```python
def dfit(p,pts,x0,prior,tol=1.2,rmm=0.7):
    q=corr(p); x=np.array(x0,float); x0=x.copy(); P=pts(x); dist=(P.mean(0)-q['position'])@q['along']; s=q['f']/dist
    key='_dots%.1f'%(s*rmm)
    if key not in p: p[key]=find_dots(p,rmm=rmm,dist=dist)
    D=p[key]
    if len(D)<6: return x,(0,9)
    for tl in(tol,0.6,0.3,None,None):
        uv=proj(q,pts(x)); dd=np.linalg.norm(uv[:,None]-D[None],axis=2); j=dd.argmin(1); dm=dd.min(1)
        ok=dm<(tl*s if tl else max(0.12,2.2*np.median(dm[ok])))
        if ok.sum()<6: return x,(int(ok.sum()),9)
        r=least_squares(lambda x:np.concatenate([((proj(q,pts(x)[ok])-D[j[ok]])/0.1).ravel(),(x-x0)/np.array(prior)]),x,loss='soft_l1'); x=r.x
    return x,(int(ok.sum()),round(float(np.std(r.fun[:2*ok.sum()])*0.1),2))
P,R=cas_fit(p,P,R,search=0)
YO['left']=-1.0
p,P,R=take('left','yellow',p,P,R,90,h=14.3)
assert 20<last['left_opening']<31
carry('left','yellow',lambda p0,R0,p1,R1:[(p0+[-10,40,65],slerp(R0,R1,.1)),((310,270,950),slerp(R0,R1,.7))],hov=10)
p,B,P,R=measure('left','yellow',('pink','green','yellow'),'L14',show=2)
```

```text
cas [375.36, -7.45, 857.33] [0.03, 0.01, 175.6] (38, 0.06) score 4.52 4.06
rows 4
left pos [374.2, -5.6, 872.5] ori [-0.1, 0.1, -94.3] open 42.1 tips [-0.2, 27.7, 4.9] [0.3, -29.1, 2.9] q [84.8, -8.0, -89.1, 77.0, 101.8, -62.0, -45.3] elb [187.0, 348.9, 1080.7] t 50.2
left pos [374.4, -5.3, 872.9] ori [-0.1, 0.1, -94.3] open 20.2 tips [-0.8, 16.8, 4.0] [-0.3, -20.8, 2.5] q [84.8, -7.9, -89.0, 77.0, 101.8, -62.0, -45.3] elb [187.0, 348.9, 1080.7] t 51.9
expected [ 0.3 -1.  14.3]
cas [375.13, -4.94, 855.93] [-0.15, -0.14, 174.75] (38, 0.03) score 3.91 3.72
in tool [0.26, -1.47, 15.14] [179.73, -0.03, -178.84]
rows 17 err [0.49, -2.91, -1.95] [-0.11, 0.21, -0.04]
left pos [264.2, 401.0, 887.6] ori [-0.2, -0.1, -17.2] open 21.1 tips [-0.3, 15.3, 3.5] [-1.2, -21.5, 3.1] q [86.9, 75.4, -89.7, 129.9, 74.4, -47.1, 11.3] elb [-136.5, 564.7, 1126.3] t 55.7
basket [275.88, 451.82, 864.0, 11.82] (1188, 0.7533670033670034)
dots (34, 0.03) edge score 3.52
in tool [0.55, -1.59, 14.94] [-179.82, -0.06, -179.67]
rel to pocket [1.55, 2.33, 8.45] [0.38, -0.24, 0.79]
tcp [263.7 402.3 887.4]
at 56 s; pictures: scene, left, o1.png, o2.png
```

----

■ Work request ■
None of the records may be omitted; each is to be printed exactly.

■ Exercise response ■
```python
def dfit(p,pts,x0,prior,tol=1.2,rmm=0.7):
    q=corr(p); x=np.array(x0,float); x0=x.copy(); P=pts(x); dist=(P.mean(0)-q['position'])@q['along']; s=q['f']/dist
    key='_dots%.1f'%(s*rmm)
    if key not in p: p[key]=find_dots(p,rmm=rmm,dist=dist)
    D=p[key]
    if len(D)<6: return x,(0,9)
    for tl in(tol,0.6,0.3,None,None):
        uv=proj(q,pts(x)); dd=np.linalg.norm(uv[:,None]-D[None],axis=2); j=dd.argmin(1); dm=dd.min(1)
        ok=dm<(tl*s if tl else max(0.12,2.2*np.median(dm[ok])))
        if ok.sum()<6: return x,(int(ok.sum()),9)
        r=least_squares(lambda x:np.concatenate([((proj(q,pts(x)[ok])-D[j[ok]])/0.1).ravel(),(x-x0)/np.array(prior)]),x,loss='soft_l1'); x=r.x
    return x,(int(ok.sum()),round(float(np.std(r.fun[:2*ok.sum()])*0.1),2))
P,R=cas_fit(p,P,R,search=0)
YO['left']=-1.0
p,P,R=take('left','yellow',p,P,R,90,h=14.3)
assert 20<last['left_opening']<31
carry('left','yellow',lambda p0,R0,p1,R1:[(p0+[-10,40,65],slerp(R0,R1,.1)),((310,270,950),slerp(R0,R1,.7))],hov=10)
p,B,P,R=measure('left','yellow',('pink','green','yellow'),'L14',show=2)
```

```text
cas [375.36, -7.45, 857.33] [0.03, 0.01, 175.6] (38, 0.06) score 4.52 4.06
rows 4
left pos [374.2, -5.6, 872.5] ori [-0.1, 0.1, -94.3] open 42.1 tips [-0.2, 27.7, 4.9] [0.3, -29.1, 2.9] q [84.8, -8.0, -89.1, 77.0, 101.8, -62.0, -45.3] elb [187.0, 348.9, 1080.7] t 50.2
left pos [374.4, -5.3, 872.9] ori [-0.1, 0.1, -94.3] open 20.2 tips [-0.8, 16.8, 4.0] [-0.3, -20.8, 2.5] q [84.8, -7.9, -89.0, 77.0, 101.8, -62.0, -45.3] elb [187.0, 348.9, 1080.7] t 51.9
expected [ 0.3 -1.  14.3]
cas [375.13, -4.94, 855.93] [-0.15, -0.14, 174.75] (38, 0.03) score 3.91 3.72
in tool [0.26, -1.47, 15.14] [179.73, -0.03, -178.84]
rows 17 err [0.49, -2.91, -1.95] [-0.11, 0.21, -0.04]
left pos [264.2, 401.0, 887.6] ori [-0.2, -0.1, -17.2] open 21.1 tips [-0.3, 15.3, 3.5] [-1.2, -21.5, 3.1] q [86.9, 75.4, -89.7, 129.9, 74.4, -47.1, 11.3] elb [-136.5, 564.7, 1126.3] t 55.7
basket [275.88, 451.82, 864.0, 11.82] (1188, 0.7533670033670034)
dots (34, 0.03) edge score 3.52
in tool [0.55, -1.59, 14.94] [-179.82, -0.06, -179.67]
rel to pocket [1.55, 2.33, 8.45] [0.38, -0.24, 0.79]
tcp [263.7 402.3 887.4]
at 56 s; pictures: scene, left, o1.png, o2.png
```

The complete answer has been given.